In the study of discrete-time signals and systems, concepts from linear algebra often provide additional insight. When it comes to LTI systems, a certain area of linear algebra is particularly helpful: eigenanalysis.
Eigenvectors and eigenvalues
Given a square matrix (one that has the same number of rows as columns) $A$, a vector $v$ is an eigenvector with corresponding scaler eigenvalue $\lambda$ if: $Av=\lambda v$There is a geometric interpretation to this eigenanalysis of the matrix $A$. Multiplying a matrix by one of its eigenvectors produces simply a scaled version of that same eigenvector (scaled by a factor of $\lambda$), so a matrix multiplication of an eigenvector does not change its orientation, only its strength.Consider this example in two dimensions, a square matrix $A$: $A=\begin{bmatrix}3&1 \\ 1&3\end{bmatrix}$ and the vector $v$:$v=\begin{bmatrix}1 \\-1\end{bmatrix}$ Note what happens when we multiply the matrix $A$ by the vector $v$:$\begin{align*} Av&=\begin{bmatrix}3&1 \\ 1&3 \end{bmatrix}\begin{bmatrix}1 \\ -1\end{bmatrix}\\&=\begin{bmatrix}(3-1) \\ (1-3)\end{bmatrix}\\&=\begin{bmatrix}2 \\ -2\end{bmatrix}\\&=2\begin{bmatrix}1 \\ -1\end{bmatrix}\\&=2v \end{align*}$So running the vector $v$ through the matrix $A$ simply scales the vector by 2.

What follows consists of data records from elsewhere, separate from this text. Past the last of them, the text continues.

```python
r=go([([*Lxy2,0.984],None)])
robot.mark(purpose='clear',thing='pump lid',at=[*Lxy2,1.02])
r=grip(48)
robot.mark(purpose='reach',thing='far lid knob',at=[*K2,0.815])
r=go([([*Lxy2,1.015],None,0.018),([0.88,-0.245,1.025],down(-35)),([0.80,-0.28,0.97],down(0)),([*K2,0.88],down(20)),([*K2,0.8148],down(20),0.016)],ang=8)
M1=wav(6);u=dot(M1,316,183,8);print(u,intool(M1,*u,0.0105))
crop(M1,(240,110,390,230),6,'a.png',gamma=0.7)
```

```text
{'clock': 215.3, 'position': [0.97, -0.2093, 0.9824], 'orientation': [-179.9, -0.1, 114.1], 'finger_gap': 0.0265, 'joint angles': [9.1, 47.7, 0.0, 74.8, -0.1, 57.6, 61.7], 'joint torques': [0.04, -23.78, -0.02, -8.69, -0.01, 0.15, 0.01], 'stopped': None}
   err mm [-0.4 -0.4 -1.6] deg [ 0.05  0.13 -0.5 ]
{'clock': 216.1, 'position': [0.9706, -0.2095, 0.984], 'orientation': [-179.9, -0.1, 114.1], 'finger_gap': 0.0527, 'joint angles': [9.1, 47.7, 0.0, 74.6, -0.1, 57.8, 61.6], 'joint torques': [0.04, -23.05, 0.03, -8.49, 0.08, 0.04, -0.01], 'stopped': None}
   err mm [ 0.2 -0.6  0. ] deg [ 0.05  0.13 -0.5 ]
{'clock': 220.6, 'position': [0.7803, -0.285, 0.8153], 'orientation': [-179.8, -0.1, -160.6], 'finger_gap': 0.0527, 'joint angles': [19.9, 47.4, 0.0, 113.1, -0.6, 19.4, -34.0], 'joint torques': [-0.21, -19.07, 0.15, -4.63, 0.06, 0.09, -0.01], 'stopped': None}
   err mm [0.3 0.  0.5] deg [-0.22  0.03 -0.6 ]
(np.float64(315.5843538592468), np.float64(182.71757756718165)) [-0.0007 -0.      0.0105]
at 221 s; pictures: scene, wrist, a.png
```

Eigendecomposition: handling multiple eigenvectors and eigenvalues
So we have seen what an eigvenvectors and eigenvalues are for square matrices. Now, an $N\times N$ matrix will have $N$ eigenvectors (not necessarily distinct), each with its own eigenvalue. We can put all of these vectors and values into their own matrices. Suppose the eigenvectors of the matrix are $\{v_m\}_{m=0}^{N-1}$ and the values are $\{\lambda_m\}_{m=0}^{N-1}$. Then we can organize all of them like this: $V= \begin{bmatrix}v_0 | v_1 | \cdots | v_{N-1} \end{bmatrix}$$\Lambda = \begin{bmatrix}\lambda_0 \\&\lambda_1 \\&&\ddots \\&&&\lambda_{N-1} \end{bmatrix} $With those vectors and values collected like that, we can express the eigenvector/value property $Av=\lambda v$ for all of the eigenvectors and eigvenvalues of the matrix $A$ at once: $AV=V\Lambda$
Diagonalization
Now, if the square matrix $V$ is invertible (which will be the case if the columns of $A$ are linearly independent, which of course will happen if the vectors happen to form a basis), then we can do some special things with it.Recall the eigendecomposition relationship: $AV=V\Lambda$If $V$ is invertible, then we can multiply each side of the equation by $V^{-1}$: $V^{-1}AV=V^{-1}V\Lambda=I\Lambda=\Lambda$So $V^{-1}AV=\Lambda$. Because multiplying $A$ by $V$ on one side and $V^{-1}$ on the other produces a diagonal matrix, we say that the matrix $V$ diagonalizes $A$. If we multiply the eigendecomposition matrix the other way, we will have that $A=V\Lambda V^{-1}$. One of the reasons (more of which we'll see later) why we consider this diagonalization of $A$ is that it is easier to matrix multiply with diagonal matrices than full ones.